You are a database column tag classifier...
...
"""
response = requests.post(
"https://api.cloudprovider.com/v1/llm",
headers={"Authorization": "Bearer <YOUR-API-KEY>"},
json={"prompt": prompt, "max_tokens": 500}
)
return response.json()
This outlines how the classification logic sends the prompt to a cloud LLM endpoint, waits for a response, and returns parsed labels.
Potential Follow-Up Questions
How do you ensure high accuracy of classification?
Frequent user feedback is important. Whenever data owners fix tags, that feedback is tracked to see if the prompt or rules need refinement. Including examples and edge cases in the prompt clarifies ambiguous situations. Introducing a confidence threshold from the LLM can filter uncertain tags for extra review. Over time, prompt improvements and a curated knowledge base of domain-specific phrases reduce false positives or false negatives.
How would you handle edge cases such as very long schema descriptions or special characters?
Splitting large schemas into smaller batches prevents token overflow. Each batch includes only enough columns to stay within context limits. For special characters or domain-specific tokens, instructions in the prompt clarify they should be treated the same as normal text. If the LLM fails to parse them, fallback rules or smaller chunks help. User feedback is especially crucial for these atypical fields.
Why use an LLM instead of a traditional regex or classical machine learning approach?
Regex patterns may result in many false positives. Classical machine learning requires lengthy model training and labeled data. LLMs can interpret domain text contextually, reducing the need for large labeled datasets. Data governance teams can quickly revise text-based rules by editing prompts. This agility outperforms rigid methods when schema naming conventions change or new field types appear.
How do you handle extremely sensitive data like national IDs or financial identifiers?
They define specialized tags for critical identifiers. The LLM receives instructions to be cautious with these tags and only assign them if the column name strongly indicates that information. Business logic can incorporate stricter verification steps for tags that imply highly sensitive data. The combination of user verification and strict tagging guidelines adds additional safeguards.
If the classification mistakes appear repeatedly in a certain domain, how do you improve?
They analyze misclassifications and enhance the prompt to address repeated issues. If the mistakes relate to domain-specific naming, more real examples or clarifications are added. If that is insufficient, a lightweight feedback mechanism can store known mappings (for instance, certain column names always map to <Personal.Contact_Info>
). Ongoing iteration integrates these fixes into the prompt or fallback rules.
Could this approach extend to classifying entire tables or streams beyond just columns?

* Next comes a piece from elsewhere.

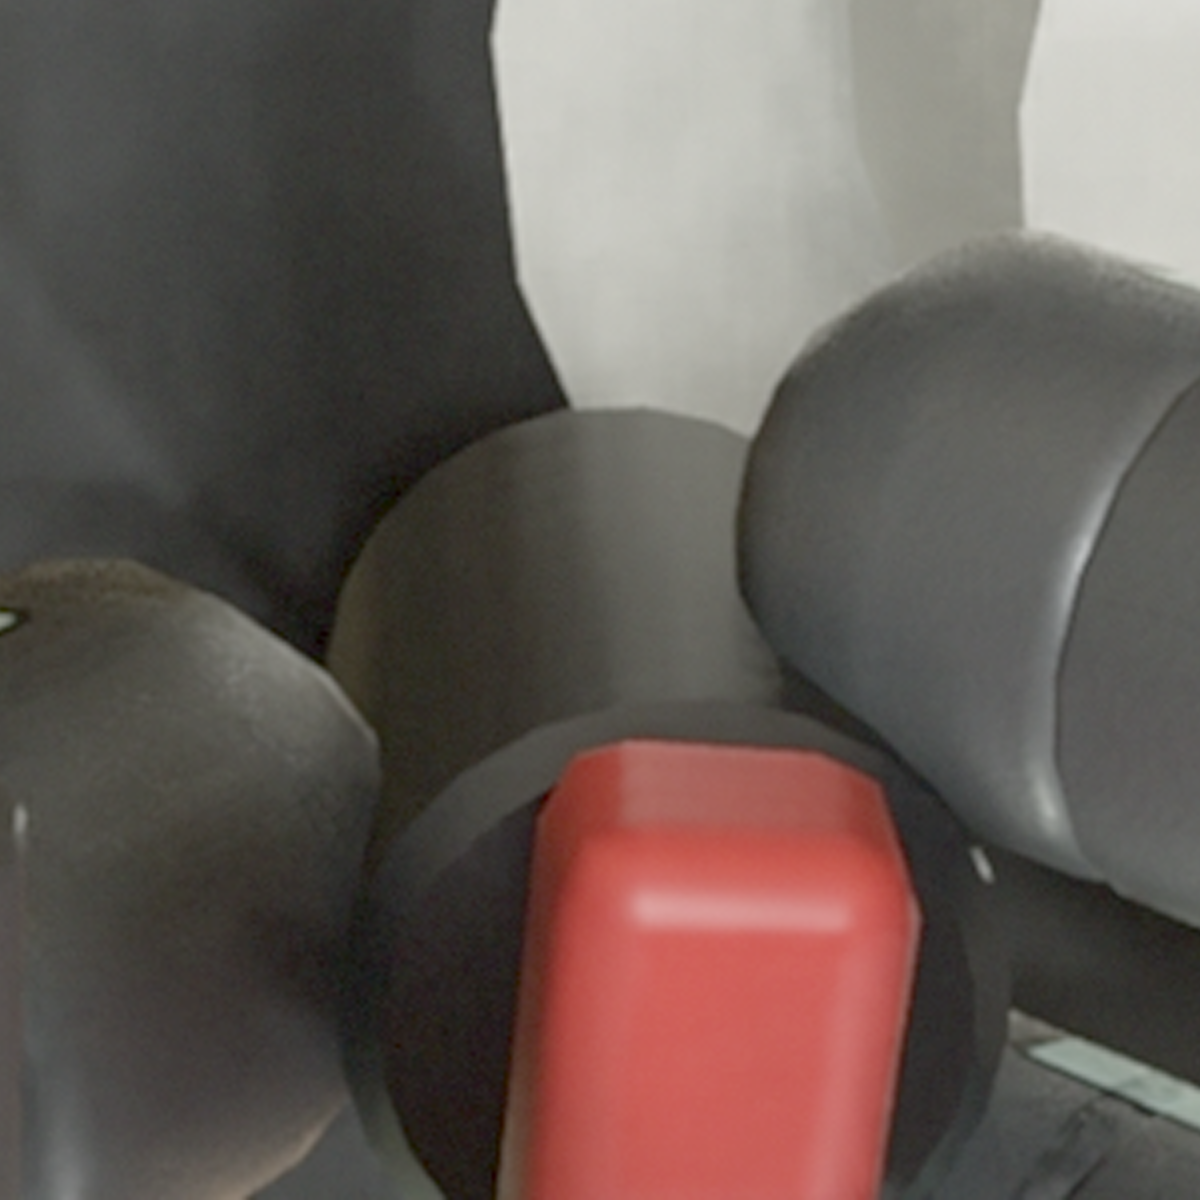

Yes. The same LLM approach can classify higher-level entities by passing table metadata, sample column names, or sample data if needed. They can also combine column-level tags to assign aggregated tags at the table or stream level. This helps manage data sensitivity or discover broader data patterns.
How would you measure success in this project?
They track two key metrics:
User adoption: Data teams rely on the system instead of manually tagging.
Accuracy: Fewer user-initiated corrections over time, demonstrating the LLM’s improved reliability. They also watch time savings—the reduced hours spent on manual governance tasks.
What if the LLM’s version changes or is deprecated?
Maintaining prompt versioning is critical. They store which prompt version was used for each classification batch, along with the system outputs. If an LLM upgrade changes how it interprets text, a controlled rollout strategy can compare accuracy before fully migrating. This mitigates sudden performance regressions.